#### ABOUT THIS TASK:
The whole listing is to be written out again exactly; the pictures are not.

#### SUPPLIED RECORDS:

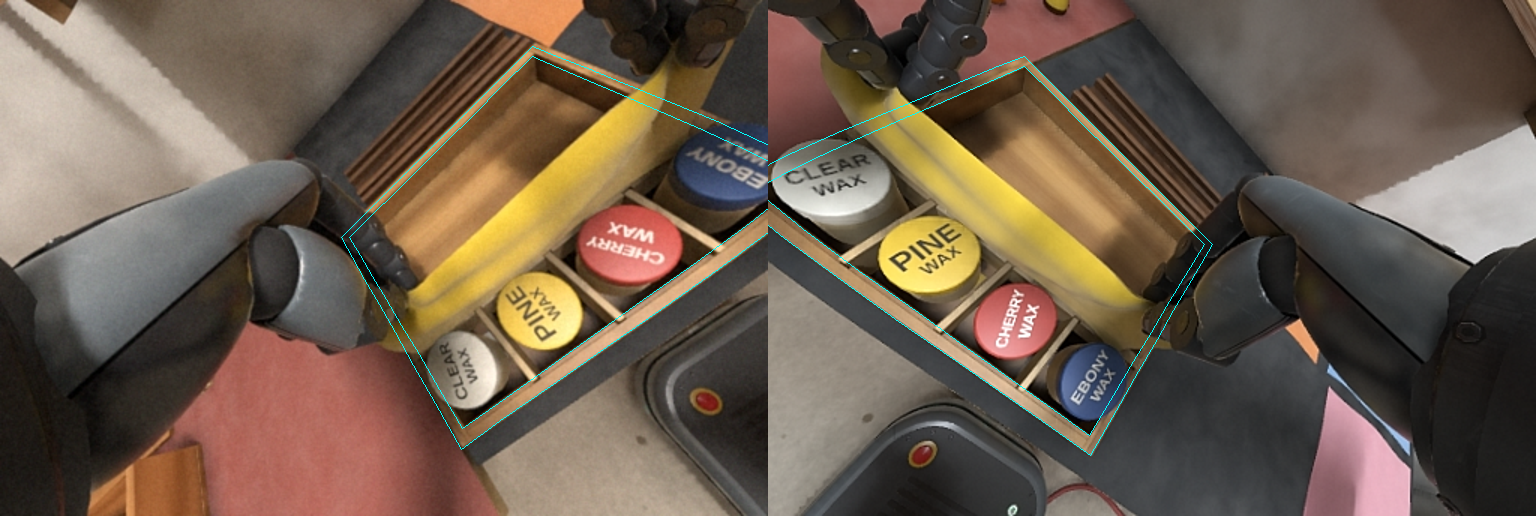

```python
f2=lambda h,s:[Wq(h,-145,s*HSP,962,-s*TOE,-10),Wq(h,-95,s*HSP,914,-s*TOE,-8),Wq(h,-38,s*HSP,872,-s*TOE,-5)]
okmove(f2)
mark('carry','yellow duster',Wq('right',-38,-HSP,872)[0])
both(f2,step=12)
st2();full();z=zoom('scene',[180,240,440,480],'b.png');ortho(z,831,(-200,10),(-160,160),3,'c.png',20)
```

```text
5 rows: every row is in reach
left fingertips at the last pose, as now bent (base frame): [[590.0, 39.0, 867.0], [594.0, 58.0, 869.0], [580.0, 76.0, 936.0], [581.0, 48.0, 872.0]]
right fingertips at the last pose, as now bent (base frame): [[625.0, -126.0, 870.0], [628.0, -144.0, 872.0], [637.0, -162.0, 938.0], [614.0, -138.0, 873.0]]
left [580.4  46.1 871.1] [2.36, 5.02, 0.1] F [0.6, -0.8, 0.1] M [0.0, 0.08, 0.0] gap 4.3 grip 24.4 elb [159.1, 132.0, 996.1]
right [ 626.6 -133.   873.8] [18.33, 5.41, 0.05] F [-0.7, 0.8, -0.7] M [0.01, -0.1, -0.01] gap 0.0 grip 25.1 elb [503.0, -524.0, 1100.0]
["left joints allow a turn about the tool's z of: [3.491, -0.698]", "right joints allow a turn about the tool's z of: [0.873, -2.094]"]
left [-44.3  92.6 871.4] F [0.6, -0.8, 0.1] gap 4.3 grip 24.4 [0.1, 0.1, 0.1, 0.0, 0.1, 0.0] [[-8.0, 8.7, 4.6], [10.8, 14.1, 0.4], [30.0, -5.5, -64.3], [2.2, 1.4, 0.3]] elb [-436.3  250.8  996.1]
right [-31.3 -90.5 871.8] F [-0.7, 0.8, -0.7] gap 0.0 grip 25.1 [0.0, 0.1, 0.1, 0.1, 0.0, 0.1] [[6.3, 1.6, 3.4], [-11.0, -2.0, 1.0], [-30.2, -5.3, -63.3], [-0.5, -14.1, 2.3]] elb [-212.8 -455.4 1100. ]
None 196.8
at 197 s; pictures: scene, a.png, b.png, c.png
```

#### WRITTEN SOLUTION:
```python
f2=lambda h,s:[Wq(h,-145,s*HSP,962,-s*TOE,-10),Wq(h,-95,s*HSP,914,-s*TOE,-8),Wq(h,-38,s*HSP,872,-s*TOE,-5)]
okmove(f2)
mark('carry','yellow duster',Wq('right',-38,-HSP,872)[0])
both(f2,step=12)
st2();full();z=zoom('scene',[180,240,440,480],'b.png');ortho(z,831,(-200,10),(-160,160),3,'c.png',20)
```

```text
5 rows: every row is in reach
left fingertips at the last pose, as now bent (base frame): [[590.0, 39.0, 867.0], [594.0, 58.0, 869.0], [580.0, 76.0, 936.0], [581.0, 48.0, 872.0]]
right fingertips at the last pose, as now bent (base frame): [[625.0, -126.0, 870.0], [628.0, -144.0, 872.0], [637.0, -162.0, 938.0], [614.0, -138.0, 873.0]]
left [580.4  46.1 871.1] [2.36, 5.02, 0.1] F [0.6, -0.8, 0.1] M [0.0, 0.08, 0.0] gap 4.3 grip 24.4 elb [159.1, 132.0, 996.1]
right [ 626.6 -133.   873.8] [18.33, 5.41, 0.05] F [-0.7, 0.8, -0.7] M [0.01, -0.1, -0.01] gap 0.0 grip 25.1 elb [503.0, -524.0, 1100.0]
["left joints allow a turn about the tool's z of: [3.491, -0.698]", "right joints allow a turn about the tool's z of: [0.873, -2.094]"]
left [-44.3  92.6 871.4] F [0.6, -0.8, 0.1] gap 4.3 grip 24.4 [0.1, 0.1, 0.1, 0.0, 0.1, 0.0] [[-8.0, 8.7, 4.6], [10.8, 14.1, 0.4], [30.0, -5.5, -64.3], [2.2, 1.4, 0.3]] elb [-436.3  250.8  996.1]
right [-31.3 -90.5 871.8] F [-0.7, 0.8, -0.7] gap 0.0 grip 25.1 [0.0, 0.1, 0.1, 0.1, 0.0, 0.1] [[6.3, 1.6, 3.4], [-11.0, -2.0, 1.0], [-30.2, -5.3, -63.3], [-0.5, -14.1, 2.3]] elb [-212.8 -455.4 1100. ]
None 196.8
at 197 s; pictures: scene, a.png, b.png, c.png
```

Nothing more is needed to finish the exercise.